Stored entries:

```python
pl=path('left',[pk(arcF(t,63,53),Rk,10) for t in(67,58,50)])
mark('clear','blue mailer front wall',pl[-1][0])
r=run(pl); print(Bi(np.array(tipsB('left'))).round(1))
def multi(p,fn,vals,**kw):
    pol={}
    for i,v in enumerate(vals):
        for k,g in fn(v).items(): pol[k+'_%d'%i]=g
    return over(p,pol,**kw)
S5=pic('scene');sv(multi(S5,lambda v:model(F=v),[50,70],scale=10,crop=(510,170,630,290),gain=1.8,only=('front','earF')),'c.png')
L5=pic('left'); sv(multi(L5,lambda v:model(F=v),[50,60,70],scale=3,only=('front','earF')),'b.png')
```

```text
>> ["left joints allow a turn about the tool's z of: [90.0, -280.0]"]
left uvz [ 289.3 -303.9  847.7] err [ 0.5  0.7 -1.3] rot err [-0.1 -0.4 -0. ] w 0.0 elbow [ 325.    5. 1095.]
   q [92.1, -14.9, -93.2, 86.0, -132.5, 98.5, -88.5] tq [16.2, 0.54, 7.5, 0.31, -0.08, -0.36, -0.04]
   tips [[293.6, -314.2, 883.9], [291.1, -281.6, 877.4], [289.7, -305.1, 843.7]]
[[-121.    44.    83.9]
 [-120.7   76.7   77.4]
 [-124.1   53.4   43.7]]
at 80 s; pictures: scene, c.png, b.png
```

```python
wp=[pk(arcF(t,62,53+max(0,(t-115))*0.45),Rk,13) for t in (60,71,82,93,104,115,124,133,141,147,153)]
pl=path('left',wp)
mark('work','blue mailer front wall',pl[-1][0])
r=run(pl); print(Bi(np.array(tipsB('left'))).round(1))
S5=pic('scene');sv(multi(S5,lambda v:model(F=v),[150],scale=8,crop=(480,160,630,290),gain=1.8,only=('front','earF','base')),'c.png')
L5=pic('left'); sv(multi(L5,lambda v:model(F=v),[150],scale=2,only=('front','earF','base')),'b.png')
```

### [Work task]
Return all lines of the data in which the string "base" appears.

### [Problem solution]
S5=pic('scene');sv(multi(S5,lambda v:model(F=v),[150],scale=8,crop=(480,160,630,290),gain=1.8,only=('front','earF','base')),'c.png')
L5=pic('left'); sv(multi(L5,lambda v:model(F=v),[150],scale=2,only=('front','earF','base')),'b.png')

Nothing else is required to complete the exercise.